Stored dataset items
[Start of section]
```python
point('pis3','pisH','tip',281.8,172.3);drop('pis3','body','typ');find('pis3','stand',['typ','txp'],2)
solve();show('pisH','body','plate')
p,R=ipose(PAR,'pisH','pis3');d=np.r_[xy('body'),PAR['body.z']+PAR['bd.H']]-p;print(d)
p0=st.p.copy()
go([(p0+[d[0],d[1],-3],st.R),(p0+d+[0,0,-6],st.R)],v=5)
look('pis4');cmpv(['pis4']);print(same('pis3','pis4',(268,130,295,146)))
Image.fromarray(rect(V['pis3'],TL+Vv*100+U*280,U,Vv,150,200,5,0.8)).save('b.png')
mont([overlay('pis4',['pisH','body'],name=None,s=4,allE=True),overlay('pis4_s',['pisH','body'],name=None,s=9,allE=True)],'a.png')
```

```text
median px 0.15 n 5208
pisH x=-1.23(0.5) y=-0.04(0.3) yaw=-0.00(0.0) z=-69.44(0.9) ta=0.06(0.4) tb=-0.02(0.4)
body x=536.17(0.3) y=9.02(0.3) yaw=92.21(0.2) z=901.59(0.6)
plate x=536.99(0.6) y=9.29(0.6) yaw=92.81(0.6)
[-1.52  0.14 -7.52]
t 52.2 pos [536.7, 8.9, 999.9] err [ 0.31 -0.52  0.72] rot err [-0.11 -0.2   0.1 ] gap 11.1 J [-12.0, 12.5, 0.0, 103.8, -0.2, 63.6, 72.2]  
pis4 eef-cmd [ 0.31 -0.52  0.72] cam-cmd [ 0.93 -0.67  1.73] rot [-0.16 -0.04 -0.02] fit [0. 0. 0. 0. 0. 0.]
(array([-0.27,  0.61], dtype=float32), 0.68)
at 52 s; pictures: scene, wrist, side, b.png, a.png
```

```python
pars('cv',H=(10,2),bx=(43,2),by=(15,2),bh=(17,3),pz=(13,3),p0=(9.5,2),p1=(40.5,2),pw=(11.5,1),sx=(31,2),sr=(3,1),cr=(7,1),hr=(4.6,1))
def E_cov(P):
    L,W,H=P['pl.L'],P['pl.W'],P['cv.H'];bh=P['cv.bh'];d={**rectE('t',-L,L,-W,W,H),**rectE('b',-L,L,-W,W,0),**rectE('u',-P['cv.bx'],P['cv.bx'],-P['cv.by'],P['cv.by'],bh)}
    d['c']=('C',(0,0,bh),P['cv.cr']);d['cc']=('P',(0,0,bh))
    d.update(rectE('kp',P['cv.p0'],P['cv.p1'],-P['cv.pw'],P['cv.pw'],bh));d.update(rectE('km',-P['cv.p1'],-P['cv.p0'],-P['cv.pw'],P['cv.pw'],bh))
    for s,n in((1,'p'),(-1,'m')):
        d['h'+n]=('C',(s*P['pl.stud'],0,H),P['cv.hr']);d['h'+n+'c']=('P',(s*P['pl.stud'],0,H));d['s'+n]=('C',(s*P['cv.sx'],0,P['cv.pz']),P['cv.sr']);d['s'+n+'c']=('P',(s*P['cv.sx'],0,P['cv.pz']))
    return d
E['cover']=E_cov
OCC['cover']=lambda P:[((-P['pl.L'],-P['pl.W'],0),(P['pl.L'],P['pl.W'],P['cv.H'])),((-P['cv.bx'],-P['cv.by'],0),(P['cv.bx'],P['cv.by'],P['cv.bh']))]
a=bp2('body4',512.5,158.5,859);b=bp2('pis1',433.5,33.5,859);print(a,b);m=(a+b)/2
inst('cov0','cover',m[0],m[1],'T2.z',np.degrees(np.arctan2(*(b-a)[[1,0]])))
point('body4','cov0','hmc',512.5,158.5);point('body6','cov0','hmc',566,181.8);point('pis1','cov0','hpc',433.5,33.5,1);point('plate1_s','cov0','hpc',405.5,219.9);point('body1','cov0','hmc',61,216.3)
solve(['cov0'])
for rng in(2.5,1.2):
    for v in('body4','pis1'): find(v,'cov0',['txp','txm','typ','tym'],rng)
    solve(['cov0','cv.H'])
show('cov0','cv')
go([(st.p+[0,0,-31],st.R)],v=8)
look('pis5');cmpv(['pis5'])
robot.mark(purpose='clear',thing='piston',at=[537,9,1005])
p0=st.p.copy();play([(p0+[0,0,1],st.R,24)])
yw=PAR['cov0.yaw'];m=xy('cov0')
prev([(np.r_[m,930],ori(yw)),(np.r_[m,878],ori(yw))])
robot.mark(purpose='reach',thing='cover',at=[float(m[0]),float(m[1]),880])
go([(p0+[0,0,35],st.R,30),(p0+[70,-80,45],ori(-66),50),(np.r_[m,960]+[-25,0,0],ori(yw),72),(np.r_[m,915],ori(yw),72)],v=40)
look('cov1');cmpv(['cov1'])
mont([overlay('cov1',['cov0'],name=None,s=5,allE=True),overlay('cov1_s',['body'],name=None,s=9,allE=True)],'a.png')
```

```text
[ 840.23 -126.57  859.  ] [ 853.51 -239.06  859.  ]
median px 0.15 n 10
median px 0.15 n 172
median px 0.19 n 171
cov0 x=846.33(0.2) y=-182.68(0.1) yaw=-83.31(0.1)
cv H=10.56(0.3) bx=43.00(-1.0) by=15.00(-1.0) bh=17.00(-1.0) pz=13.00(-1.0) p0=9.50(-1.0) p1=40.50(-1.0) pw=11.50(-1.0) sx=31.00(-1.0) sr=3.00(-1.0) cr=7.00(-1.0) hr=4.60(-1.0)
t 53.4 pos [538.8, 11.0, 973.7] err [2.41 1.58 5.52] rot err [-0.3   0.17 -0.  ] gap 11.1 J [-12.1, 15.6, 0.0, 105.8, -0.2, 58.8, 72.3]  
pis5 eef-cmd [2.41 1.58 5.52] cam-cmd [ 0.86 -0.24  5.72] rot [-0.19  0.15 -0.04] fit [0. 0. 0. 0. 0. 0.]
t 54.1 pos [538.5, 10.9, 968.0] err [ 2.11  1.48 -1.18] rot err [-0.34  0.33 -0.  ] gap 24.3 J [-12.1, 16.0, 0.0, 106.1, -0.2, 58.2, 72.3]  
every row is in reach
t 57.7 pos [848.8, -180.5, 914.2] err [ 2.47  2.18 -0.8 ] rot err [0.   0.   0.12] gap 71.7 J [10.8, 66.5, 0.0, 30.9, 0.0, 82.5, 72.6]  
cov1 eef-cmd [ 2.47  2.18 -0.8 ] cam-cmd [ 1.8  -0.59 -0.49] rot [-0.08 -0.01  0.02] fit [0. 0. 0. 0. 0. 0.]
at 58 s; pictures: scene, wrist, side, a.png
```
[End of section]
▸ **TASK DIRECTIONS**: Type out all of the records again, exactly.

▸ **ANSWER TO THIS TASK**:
```python
point('pis3','pisH','tip',281.8,172.3);drop('pis3','body','typ');find('pis3','stand',['typ','txp'],2)
solve();show('pisH','body','plate')
p,R=ipose(PAR,'pisH','pis3');d=np.r_[xy('body'),PAR['body.z']+PAR['bd.H']]-p;print(d)
p0=st.p.copy()
go([(p0+[d[0],d[1],-3],st.R),(p0+d+[0,0,-6],st.R)],v=5)
look('pis4');cmpv(['pis4']);print(same('pis3','pis4',(268,130,295,146)))
Image.fromarray(rect(V['pis3'],TL+Vv*100+U*280,U,Vv,150,200,5,0.8)).save('b.png')
mont([overlay('pis4',['pisH','body'],name=None,s=4,allE=True),overlay('pis4_s',['pisH','body'],name=None,s=9,allE=True)],'a.png')
```

```text
median px 0.15 n 5208
pisH x=-1.23(0.5) y=-0.04(0.3) yaw=-0.00(0.0) z=-69.44(0.9) ta=0.06(0.4) tb=-0.02(0.4)
body x=536.17(0.3) y=9.02(0.3) yaw=92.21(0.2) z=901.59(0.6)
plate x=536.99(0.6) y=9.29(0.6) yaw=92.81(0.6)
[-1.52  0.14 -7.52]
t 52.2 pos [536.7, 8.9, 999.9] err [ 0.31 -0.52  0.72] rot err [-0.11 -0.2   0.1 ] gap 11.1 J [-12.0, 12.5, 0.0, 103.8, -0.2, 63.6, 72.2]  
pis4 eef-cmd [ 0.31 -0.52  0.72] cam-cmd [ 0.93 -0.67  1.73] rot [-0.16 -0.04 -0.02] fit [0. 0. 0. 0. 0. 0.]
(array([-0.27,  0.61], dtype=float32), 0.68)
at 52 s; pictures: scene, wrist, side, b.png, a.png
```

```python
pars('cv',H=(10,2),bx=(43,2),by=(15,2),bh=(17,3),pz=(13,3),p0=(9.5,2),p1=(40.5,2),pw=(11.5,1),sx=(31,2),sr=(3,1),cr=(7,1),hr=(4.6,1))
def E_cov(P):
    L,W,H=P['pl.L'],P['pl.W'],P['cv.H'];bh=P['cv.bh'];d={**rectE('t',-L,L,-W,W,H),**rectE('b',-L,L,-W,W,0),**rectE('u',-P['cv.bx'],P['cv.bx'],-P['cv.by'],P['cv.by'],bh)}
    d['c']=('C',(0,0,bh),P['cv.cr']);d['cc']=('P',(0,0,bh))
    d.update(rectE('kp',P['cv.p0'],P['cv.p1'],-P['cv.pw'],P['cv.pw'],bh));d.update(rectE('km',-P['cv.p1'],-P['cv.p0'],-P['cv.pw'],P['cv.pw'],bh))
    for s,n in((1,'p'),(-1,'m')):
        d['h'+n]=('C',(s*P['pl.stud'],0,H),P['cv.hr']);d['h'+n+'c']=('P',(s*P['pl.stud'],0,H));d['s'+n]=('C',(s*P['cv.sx'],0,P['cv.pz']),P['cv.sr']);d['s'+n+'c']=('P',(s*P['cv.sx'],0,P['cv.pz']))
    return d
E['cover']=E_cov
OCC['cover']=lambda P:[((-P['pl.L'],-P['pl.W'],0),(P['pl.L'],P['pl.W'],P['cv.H'])),((-P['cv.bx'],-P['cv.by'],0),(P['cv.bx'],P['cv.by'],P['cv.bh']))]
a=bp2('body4',512.5,158.5,859);b=bp2('pis1',433.5,33.5,859);print(a,b);m=(a+b)/2
inst('cov0','cover',m[0],m[1],'T2.z',np.degrees(np.arctan2(*(b-a)[[1,0]])))
point('body4','cov0','hmc',512.5,158.5);point('body6','cov0','hmc',566,181.8);point('pis1','cov0','hpc',433.5,33.5,1);point('plate1_s','cov0','hpc',405.5,219.9);point('body1','cov0','hmc',61,216.3)
solve(['cov0'])
for rng in(2.5,1.2):
    for v in('body4','pis1'): find(v,'cov0',['txp','txm','typ','tym'],rng)
    solve(['cov0','cv.H'])
show('cov0','cv')
go([(st.p+[0,0,-31],st.R)],v=8)
look('pis5');cmpv(['pis5'])
robot.mark(purpose='clear',thing='piston',at=[537,9,1005])
p0=st.p.copy();play([(p0+[0,0,1],st.R,24)])
yw=PAR['cov0.yaw'];m=xy('cov0')
prev([(np.r_[m,930],ori(yw)),(np.r_[m,878],ori(yw))])
robot.mark(purpose='reach',thing='cover',at=[float(m[0]),float(m[1]),880])
go([(p0+[0,0,35],st.R,30),(p0+[70,-80,45],ori(-66),50),(np.r_[m,960]+[-25,0,0],ori(yw),72),(np.r_[m,915],ori(yw),72)],v=40)
look('cov1');cmpv(['cov1'])
mont([overlay('cov1',['cov0'],name=None,s=5,allE=True),overlay('cov1_s',['body'],name=None,s=9,allE=True)],'a.png')
```

```text
[ 840.23 -126.57  859.  ] [ 853.51 -239.06  859.  ]
median px 0.15 n 10
median px 0.15 n 172
median px 0.19 n 171
cov0 x=846.33(0.2) y=-182.68(0.1) yaw=-83.31(0.1)
cv H=10.56(0.3) bx=43.00(-1.0) by=15.00(-1.0) bh=17.00(-1.0) pz=13.00(-1.0) p0=9.50(-1.0) p1=40.50(-1.0) pw=11.50(-1.0) sx=31.00(-1.0) sr=3.00(-1.0) cr=7.00(-1.0) hr=4.60(-1.0)
t 53.4 pos [538.8, 11.0, 973.7] err [2.41 1.58 5.52] rot err [-0.3   0.17 -0.  ] gap 11.1 J [-12.1, 15.6, 0.0, 105.8, -0.2, 58.8, 72.3]  
pis5 eef-cmd [2.41 1.58 5.52] cam-cmd [ 0.86 -0.24  5.72] rot [-0.19  0.15 -0.04] fit [0. 0. 0. 0. 0. 0.]
t 54.1 pos [538.5, 10.9, 968.0] err [ 2.11  1.48 -1.18] rot err [-0.34  0.33 -0.  ] gap 24.3 J [-12.1, 16.0, 0.0, 106.1, -0.2, 58.2, 72.3]  
every row is in reach
t 57.7 pos [848.8, -180.5, 914.2] err [ 2.47  2.18 -0.8 ] rot err [0.   0.   0.12] gap 71.7 J [10.8, 66.5, 0.0, 30.9, 0.0, 82.5, 72.6]  
cov1 eef-cmd [ 2.47  2.18 -0.8 ] cam-cmd [ 1.8  -0.59 -0.49] rot [-0.08 -0.01  0.02] fit [0. 0. 0. 0. 0. 0.]
at 58 s; pictures: scene, wrist, side, a.png
```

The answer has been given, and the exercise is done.